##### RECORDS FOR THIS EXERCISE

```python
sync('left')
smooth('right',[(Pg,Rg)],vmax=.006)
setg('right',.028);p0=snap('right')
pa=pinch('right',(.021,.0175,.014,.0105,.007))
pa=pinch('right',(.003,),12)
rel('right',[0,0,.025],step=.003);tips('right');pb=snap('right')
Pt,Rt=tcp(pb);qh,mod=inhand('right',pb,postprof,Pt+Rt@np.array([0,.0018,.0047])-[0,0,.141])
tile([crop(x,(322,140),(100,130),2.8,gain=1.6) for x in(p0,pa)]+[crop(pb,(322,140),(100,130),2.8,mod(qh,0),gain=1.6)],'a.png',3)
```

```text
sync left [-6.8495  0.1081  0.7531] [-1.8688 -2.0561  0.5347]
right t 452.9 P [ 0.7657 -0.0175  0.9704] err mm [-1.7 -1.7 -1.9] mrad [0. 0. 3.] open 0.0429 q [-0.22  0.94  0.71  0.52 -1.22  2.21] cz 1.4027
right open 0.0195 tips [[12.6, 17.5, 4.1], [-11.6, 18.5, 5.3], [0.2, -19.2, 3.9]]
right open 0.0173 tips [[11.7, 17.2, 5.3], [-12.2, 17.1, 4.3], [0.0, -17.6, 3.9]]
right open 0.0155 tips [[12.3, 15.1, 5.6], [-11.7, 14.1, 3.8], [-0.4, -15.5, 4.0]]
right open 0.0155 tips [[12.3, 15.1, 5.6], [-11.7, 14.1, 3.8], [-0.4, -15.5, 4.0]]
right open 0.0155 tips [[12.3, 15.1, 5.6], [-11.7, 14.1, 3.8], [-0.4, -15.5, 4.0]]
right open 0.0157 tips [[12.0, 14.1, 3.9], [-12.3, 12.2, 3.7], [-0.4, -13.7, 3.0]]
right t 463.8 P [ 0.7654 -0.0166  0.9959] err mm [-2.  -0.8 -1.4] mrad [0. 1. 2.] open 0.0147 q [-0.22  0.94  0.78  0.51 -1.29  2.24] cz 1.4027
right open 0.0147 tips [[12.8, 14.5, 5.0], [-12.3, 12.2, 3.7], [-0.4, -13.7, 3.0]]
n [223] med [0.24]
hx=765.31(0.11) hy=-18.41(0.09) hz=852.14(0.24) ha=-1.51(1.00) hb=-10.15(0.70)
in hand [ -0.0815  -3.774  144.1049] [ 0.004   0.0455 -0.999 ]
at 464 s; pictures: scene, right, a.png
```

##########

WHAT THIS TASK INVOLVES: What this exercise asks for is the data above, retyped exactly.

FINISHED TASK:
```python
sync('left')
smooth('right',[(Pg,Rg)],vmax=.006)
setg('right',.028);p0=snap('right')
pa=pinch('right',(.021,.0175,.014,.0105,.007))
pa=pinch('right',(.003,),12)
rel('right',[0,0,.025],step=.003);tips('right');pb=snap('right')
Pt,Rt=tcp(pb);qh,mod=inhand('right',pb,postprof,Pt+Rt@np.array([0,.0018,.0047])-[0,0,.141])
tile([crop(x,(322,140),(100,130),2.8,gain=1.6) for x in(p0,pa)]+[crop(pb,(322,140),(100,130),2.8,mod(qh,0),gain=1.6)],'a.png',3)
```

```text
sync left [-6.8495  0.1081  0.7531] [-1.8688 -2.0561  0.5347]
right t 452.9 P [ 0.7657 -0.0175  0.9704] err mm [-1.7 -1.7 -1.9] mrad [0. 0. 3.] open 0.0429 q [-0.22  0.94  0.71  0.52 -1.22  2.21] cz 1.4027
right open 0.0195 tips [[12.6, 17.5, 4.1], [-11.6, 18.5, 5.3], [0.2, -19.2, 3.9]]
right open 0.0173 tips [[11.7, 17.2, 5.3], [-12.2, 17.1, 4.3], [0.0, -17.6, 3.9]]
right open 0.0155 tips [[12.3, 15.1, 5.6], [-11.7, 14.1, 3.8], [-0.4, -15.5, 4.0]]
right open 0.0155 tips [[12.3, 15.1, 5.6], [-11.7, 14.1, 3.8], [-0.4, -15.5, 4.0]]
right open 0.0155 tips [[12.3, 15.1, 5.6], [-11.7, 14.1, 3.8], [-0.4, -15.5, 4.0]]
right open 0.0157 tips [[12.0, 14.1, 3.9], [-12.3, 12.2, 3.7], [-0.4, -13.7, 3.0]]
right t 463.8 P [ 0.7654 -0.0166  0.9959] err mm [-2.  -0.8 -1.4] mrad [0. 1. 2.] open 0.0147 q [-0.22  0.94  0.78  0.51 -1.29  2.24] cz 1.4027
right open 0.0147 tips [[12.8, 14.5, 5.0], [-12.3, 12.2, 3.7], [-0.4, -13.7, 3.0]]
n [223] med [0.24]
hx=765.31(0.11) hy=-18.41(0.09) hz=852.14(0.24) ha=-1.51(1.00) hb=-10.15(0.70)
in hand [ -0.0815  -3.774  144.1049] [ 0.004   0.0455 -0.999 ]
at 464 s; pictures: scene, right, a.png
```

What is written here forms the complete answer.